Moderate-pain versus pain-free exercise, walking capacity, and cardiovascular health in patients with peripheral artery disease

Marko Novaković, Barbara Krevel, Uroš Rajkovič, Tjaša Vižintin Cuderman, Katja Janša Trontelj, Zlatko Fras, Borut Jug, Marko Novaković, Barbara Krevel, Uroš Rajkovič, Tjaša Vižintin Cuderman, Katja Janša Trontelj, Zlatko Fras, Borut Jug

Abstract

Objective: Supervised exercise training (walking) is recommended in patients with intermittent claudication, both as a means to improve symptoms (walking distance and quality of life [QoL]) and as a means to improve general cardiovascular health (including vascular function and heart rate variability [HRV]).
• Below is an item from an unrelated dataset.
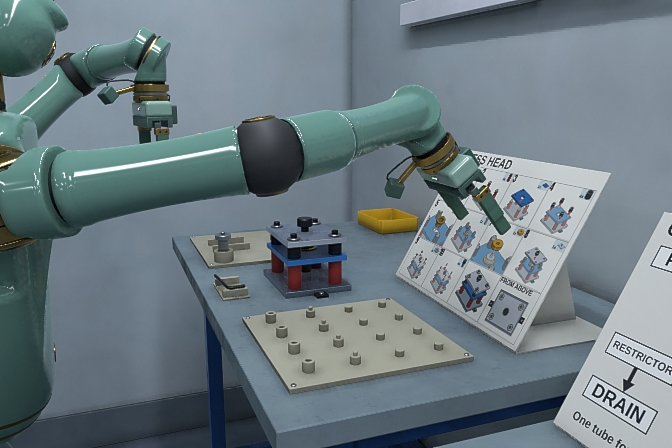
Our aim was to compare two types of supervised training (moderate-pain and pain-free walking) with comparable intensity based on heart rate, in terms of walking capacity, QoL, vascular function, biomarkers, and HRV in patients with intermittent claudication.

Methods: Thirty-six adults with intermittent claudication were randomized to either moderate-pain or pain-free exercise training (36 sessions, two or three times a week) or usual care (no supervised exercise). Initial walking distance and absolute walking distance using treadmill testing, flow-mediated vasodilation and pulse wave velocity using ultrasound, N-terminal pro-B-type natriuretic peptide and fibrinogen levels, HRV, and QoL (36-Item Short Form Health Survey questionnaire) were determined at baseline and after the intervention period.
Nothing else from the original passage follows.